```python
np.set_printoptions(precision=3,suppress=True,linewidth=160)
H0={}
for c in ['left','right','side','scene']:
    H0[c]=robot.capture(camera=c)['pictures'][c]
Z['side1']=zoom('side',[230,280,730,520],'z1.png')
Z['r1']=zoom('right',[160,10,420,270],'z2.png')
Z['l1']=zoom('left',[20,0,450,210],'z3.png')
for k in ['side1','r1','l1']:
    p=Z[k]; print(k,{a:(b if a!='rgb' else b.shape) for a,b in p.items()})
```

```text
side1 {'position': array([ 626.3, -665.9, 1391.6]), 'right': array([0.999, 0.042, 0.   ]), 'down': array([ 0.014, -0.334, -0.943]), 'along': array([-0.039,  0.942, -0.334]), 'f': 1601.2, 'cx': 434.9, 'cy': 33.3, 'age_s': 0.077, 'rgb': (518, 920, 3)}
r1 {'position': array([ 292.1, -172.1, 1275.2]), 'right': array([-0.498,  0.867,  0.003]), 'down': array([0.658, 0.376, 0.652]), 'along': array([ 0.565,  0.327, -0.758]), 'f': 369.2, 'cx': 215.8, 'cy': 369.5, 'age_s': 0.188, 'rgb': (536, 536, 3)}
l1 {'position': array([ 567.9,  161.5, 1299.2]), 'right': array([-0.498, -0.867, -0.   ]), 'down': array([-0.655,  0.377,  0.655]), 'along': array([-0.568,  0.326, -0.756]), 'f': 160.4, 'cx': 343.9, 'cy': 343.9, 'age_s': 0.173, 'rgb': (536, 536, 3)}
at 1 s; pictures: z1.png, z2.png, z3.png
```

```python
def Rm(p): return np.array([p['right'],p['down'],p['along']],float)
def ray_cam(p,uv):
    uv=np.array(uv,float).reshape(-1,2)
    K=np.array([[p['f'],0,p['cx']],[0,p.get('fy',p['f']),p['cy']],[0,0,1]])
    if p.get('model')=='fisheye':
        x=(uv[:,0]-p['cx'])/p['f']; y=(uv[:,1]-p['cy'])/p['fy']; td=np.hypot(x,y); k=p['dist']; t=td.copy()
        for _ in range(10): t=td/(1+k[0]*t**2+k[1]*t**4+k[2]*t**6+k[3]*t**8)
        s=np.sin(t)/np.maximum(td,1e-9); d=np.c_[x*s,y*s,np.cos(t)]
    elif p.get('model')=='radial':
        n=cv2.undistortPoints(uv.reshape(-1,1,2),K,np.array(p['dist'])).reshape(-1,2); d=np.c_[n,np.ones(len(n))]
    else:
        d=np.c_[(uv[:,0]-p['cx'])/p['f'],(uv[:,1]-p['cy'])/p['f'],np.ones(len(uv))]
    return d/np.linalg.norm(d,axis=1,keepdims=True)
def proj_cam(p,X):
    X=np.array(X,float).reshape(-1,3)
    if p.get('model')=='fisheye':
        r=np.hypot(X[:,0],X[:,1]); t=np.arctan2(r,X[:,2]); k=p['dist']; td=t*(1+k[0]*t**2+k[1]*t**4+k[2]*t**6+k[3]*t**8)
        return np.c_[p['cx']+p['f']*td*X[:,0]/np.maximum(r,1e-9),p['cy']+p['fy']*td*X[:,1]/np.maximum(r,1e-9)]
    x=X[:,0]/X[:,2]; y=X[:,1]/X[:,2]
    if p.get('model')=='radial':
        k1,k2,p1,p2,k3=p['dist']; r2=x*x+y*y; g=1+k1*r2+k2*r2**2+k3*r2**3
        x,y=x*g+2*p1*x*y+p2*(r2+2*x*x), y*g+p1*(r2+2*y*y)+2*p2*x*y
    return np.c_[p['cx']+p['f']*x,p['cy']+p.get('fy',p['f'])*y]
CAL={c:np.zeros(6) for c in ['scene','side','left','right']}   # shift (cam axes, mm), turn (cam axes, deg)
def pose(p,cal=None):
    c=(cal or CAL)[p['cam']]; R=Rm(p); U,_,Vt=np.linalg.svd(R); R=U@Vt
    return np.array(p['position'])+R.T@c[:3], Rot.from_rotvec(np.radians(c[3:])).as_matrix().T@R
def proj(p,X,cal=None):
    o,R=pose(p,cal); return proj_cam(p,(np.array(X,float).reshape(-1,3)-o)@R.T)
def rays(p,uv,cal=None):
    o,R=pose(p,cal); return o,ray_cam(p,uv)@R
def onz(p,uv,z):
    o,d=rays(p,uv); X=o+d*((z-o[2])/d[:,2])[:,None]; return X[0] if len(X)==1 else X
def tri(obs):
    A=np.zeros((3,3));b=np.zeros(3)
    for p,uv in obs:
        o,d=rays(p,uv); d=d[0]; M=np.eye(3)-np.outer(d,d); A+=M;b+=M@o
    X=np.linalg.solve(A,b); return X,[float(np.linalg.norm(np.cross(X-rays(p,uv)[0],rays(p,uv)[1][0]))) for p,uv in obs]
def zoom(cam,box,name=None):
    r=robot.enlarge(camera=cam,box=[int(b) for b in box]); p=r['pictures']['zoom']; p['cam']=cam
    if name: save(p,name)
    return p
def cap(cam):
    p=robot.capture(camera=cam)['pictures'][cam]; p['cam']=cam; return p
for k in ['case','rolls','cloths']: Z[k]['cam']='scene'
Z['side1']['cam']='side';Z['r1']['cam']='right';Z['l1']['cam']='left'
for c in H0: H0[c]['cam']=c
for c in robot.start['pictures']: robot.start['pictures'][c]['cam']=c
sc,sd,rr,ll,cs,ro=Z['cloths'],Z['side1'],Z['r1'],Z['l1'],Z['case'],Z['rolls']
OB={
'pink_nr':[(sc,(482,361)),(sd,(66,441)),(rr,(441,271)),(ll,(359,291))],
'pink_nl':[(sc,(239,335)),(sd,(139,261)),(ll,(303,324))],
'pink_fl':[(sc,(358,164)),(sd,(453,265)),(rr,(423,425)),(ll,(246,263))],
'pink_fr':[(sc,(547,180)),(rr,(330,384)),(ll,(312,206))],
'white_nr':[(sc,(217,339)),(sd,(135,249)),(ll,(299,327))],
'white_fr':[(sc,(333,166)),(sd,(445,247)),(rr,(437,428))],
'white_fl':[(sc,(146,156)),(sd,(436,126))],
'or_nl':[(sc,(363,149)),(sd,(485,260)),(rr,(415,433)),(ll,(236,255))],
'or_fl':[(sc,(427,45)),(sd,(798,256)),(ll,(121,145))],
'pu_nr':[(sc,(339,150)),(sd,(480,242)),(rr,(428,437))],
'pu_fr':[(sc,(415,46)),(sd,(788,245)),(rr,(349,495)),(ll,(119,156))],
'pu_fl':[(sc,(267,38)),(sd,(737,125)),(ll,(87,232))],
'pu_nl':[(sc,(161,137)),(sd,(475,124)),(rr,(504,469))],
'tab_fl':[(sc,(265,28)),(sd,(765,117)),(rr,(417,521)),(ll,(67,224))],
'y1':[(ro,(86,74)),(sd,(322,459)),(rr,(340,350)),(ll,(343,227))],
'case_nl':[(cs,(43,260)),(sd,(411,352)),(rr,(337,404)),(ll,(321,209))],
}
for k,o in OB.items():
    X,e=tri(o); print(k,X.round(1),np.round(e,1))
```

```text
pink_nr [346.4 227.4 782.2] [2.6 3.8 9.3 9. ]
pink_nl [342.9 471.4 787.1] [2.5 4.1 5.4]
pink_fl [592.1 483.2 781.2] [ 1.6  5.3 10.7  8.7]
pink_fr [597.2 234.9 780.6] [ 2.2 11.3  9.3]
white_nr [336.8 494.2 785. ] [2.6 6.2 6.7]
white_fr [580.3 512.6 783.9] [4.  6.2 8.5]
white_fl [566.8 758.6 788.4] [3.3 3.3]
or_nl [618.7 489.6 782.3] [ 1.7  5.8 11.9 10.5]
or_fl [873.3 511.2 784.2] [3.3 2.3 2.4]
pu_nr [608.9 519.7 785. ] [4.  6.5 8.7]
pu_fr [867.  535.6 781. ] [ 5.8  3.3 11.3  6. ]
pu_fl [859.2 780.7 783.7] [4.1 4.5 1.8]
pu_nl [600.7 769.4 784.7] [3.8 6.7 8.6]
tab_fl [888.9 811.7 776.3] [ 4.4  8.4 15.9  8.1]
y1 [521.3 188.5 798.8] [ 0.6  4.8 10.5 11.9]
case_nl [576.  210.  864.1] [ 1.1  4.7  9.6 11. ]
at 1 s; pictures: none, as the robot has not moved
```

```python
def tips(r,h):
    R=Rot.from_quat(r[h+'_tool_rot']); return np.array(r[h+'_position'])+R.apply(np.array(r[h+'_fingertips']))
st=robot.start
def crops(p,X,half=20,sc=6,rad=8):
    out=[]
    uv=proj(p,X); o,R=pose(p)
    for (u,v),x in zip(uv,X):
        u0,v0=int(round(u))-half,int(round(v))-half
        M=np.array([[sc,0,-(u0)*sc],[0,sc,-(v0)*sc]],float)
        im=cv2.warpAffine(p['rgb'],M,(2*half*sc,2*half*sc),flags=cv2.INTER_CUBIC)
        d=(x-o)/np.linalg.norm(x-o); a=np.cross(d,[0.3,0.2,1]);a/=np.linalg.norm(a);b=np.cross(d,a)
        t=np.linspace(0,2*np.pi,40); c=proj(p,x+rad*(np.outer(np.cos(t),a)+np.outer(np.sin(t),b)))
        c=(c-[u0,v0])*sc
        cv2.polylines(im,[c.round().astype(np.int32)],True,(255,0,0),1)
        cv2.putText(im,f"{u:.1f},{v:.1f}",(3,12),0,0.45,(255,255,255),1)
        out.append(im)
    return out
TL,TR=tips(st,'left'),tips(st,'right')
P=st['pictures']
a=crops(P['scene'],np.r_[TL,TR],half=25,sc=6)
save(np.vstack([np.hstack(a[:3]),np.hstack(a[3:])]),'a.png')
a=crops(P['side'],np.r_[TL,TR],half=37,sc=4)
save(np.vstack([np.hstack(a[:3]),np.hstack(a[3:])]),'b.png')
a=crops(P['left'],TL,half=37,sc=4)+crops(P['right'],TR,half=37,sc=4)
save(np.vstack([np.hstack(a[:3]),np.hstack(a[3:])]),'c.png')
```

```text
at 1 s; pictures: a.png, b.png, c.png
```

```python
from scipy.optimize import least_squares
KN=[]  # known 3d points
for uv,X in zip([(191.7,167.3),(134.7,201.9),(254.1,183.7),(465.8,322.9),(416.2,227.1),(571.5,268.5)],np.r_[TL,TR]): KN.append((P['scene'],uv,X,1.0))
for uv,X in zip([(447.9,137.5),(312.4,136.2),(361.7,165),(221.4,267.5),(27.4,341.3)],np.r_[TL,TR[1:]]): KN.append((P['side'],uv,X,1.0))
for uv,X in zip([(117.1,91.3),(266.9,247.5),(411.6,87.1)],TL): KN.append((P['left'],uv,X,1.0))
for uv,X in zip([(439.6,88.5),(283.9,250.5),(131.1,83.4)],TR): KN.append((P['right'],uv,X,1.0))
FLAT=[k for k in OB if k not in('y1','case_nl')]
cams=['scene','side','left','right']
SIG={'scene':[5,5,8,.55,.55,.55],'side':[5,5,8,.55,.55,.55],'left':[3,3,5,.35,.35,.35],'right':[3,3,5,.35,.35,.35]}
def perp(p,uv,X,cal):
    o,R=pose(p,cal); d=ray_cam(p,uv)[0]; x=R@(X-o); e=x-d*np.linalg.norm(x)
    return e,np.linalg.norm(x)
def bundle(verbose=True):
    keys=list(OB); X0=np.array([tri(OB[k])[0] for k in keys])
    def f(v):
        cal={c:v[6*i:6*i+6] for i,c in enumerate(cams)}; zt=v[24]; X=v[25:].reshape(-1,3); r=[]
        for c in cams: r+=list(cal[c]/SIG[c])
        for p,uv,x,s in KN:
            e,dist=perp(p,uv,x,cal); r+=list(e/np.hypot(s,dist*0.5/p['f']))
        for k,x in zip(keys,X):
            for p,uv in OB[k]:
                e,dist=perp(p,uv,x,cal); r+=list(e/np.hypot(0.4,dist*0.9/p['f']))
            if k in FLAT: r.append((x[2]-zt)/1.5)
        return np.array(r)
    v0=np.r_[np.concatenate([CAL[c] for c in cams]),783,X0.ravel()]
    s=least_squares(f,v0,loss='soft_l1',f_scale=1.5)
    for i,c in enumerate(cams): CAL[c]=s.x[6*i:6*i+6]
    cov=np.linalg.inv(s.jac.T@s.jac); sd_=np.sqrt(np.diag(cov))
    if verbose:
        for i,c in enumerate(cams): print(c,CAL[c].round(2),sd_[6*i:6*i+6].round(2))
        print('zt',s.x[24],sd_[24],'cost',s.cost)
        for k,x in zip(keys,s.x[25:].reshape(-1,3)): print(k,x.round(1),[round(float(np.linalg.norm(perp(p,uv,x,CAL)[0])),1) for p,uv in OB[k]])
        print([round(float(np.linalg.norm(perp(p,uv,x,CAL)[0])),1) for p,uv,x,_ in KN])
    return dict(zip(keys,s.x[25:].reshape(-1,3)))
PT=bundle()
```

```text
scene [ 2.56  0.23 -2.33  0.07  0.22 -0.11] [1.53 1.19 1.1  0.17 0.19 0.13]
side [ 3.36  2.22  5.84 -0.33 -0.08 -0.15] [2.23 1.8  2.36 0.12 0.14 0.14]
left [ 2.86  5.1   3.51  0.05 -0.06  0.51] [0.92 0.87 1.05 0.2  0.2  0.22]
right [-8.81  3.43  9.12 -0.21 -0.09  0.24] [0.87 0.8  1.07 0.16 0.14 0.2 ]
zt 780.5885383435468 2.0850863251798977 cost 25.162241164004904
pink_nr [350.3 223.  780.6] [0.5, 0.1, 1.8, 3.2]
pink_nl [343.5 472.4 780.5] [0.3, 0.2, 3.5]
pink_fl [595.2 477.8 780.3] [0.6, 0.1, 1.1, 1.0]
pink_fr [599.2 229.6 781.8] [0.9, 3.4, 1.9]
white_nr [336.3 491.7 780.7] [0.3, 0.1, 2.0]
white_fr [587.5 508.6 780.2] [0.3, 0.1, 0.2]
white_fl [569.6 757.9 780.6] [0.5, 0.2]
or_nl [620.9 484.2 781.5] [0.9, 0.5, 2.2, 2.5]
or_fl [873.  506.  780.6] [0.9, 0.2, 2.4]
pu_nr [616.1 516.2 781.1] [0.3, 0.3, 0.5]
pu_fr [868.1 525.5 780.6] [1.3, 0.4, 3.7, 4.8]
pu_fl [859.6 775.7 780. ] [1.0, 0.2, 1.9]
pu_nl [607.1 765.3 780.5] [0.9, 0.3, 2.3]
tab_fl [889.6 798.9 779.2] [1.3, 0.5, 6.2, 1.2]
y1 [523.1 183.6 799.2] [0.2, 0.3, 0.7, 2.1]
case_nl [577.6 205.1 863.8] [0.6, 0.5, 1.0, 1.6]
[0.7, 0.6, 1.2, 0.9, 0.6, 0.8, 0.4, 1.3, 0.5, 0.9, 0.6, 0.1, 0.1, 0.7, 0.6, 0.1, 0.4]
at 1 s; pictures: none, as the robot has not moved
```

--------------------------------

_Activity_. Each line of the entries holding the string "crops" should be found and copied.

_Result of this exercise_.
def crops(p,X,half=20,sc=6,rad=8):
a=crops(P['scene'],np.r_[TL,TR],half=25,sc=6)
a=crops(P['side'],np.r_[TL,TR],half=37,sc=4)
a=crops(P['left'],TL,half=37,sc=4)+crops(P['right'],TR,half=37,sc=4)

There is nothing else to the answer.